López Obrador dice que sí respetará el resultado electoral, pero condiciona su comportamiento a que no haya fraude. Esta línea de discurso la arrancó hace unos días, en lo que es una estrategia preventiva que cree condiciones de movilización post-electoral. Hace 12 años Jorge Castañeda, que asesoraba al candidato Vicente Fox, empujó en el imaginario colectivo la idea que el PRI preparaba un fraude para mantenerse en el poder y darle verosimilitud a la protesta, pero Francisco Labastida reconoció la derrota el mismo día de la elección. Hace seis años López Obrador cerró Paseo de la Reforma, en protesta contra el resultado. El miedo que lo vuelva a hacer tiene antecedentes.
El candidato de la izquierda no tiene elementos objetivos para vaticinar el fraude, como no los tenía durante la elección de 2006. El mismo lo admite sibilinamente, cuando reconoce hoy que en aquella elección no pudieron tener representantes en todas las casillas electorales para haber tenido en sus manos todas las boletas electorales. Sin tener esa información, López Obrador aseguró que había ganado la elección y como las cosas no fueron como las deseaba, se fue a la protesta callejera. Esta verdad escondida debilita su argumento, si se analizan objetivamente sus palabras. Pero no es lo único.

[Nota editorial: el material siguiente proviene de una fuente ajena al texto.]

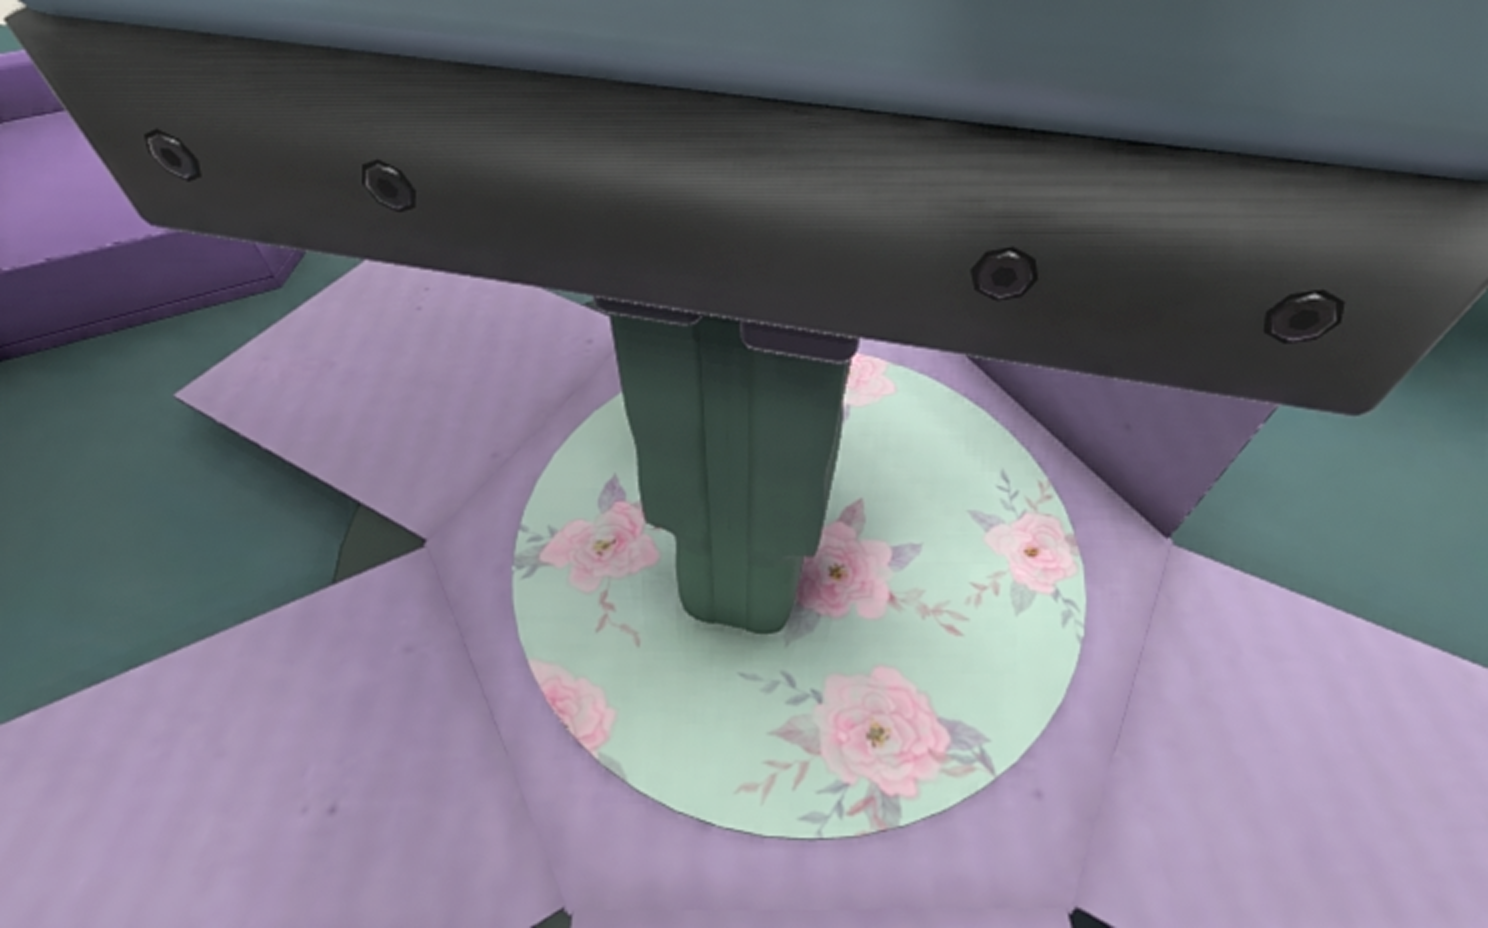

Cuando presionó por el recuento de voto por voto –no previsto en la ley- en 2006, su adversario Calderón le tomó la palabra. Mandó a Florencio Salazar, hoy embajador en Colombia, a negociar con Manuel Camacho, que era asesor del candidato de izquierda, a quien le planteó la aceptación de Calderón con sólo una condición: el perdedor del recuento, aceptaría el resultado. Como no hubo respuesta, Salazar le planteó lo mismo a Ricardo Monreal, hoy coordinador de la campaña de López Obrador. De nuevo silencio.
La acusación de fraude se ahogó en tribunales, pero el tema le permitió mantenerse vigente en la opinión pública durante seis años. No pudo probar nada precisamente porque no tenía todas las boletas electorales. En esta elección afirma que sí tendrán representantes en las más de 113 mil casillas electorales, que les permitirá saber la misma noche de la elección el resultado. La apuesta de los representantes está cimentada en Morena, el movimiento social que fundó al margen del PRD y los partidos de la coalición de izquierda. Sin embargo, López Obrador sabe que tiene un problema.
Hace tres meses su equipo de campaña encontró anomalías en el padrón de Morena. Se ordenó una auditoría interna para revisar el padrón, que en varias entidades como el estratégico estado de México y Tamaulipas, estaba notablemente inflado. No se conocen aún los resultados de esas auditorías, ni tampoco sobre los correctivos para evitar que Morena vuelva a ser un desastre electoral como sucedió en las elecciones mexiquenses el año pasado. La realidad es que si Morena no está en toda su capacidad, difícilmente la coalición de izquierda podrá cuidar casillas por falta de gente. El ánimo tampoco es el mejor, particularmente en el PRD, al cual López Obrador lastimó durante todo el sexenio. Sin la información de todas las boletas, López Obrador estará en las sombras electorales la noche del 1 de julio. Gritar fraude ahora no resuelve el problema de Morena ni con su operación electoral. Lo oculta, y parecería que su estrategia al realizar ese vaticinio y la denuncia de guerra sucia, busca crear incertidumbre y las mismas condiciones de inestabilidad y confusión de hace seis años, cuando su fuga política fue hacia adelante.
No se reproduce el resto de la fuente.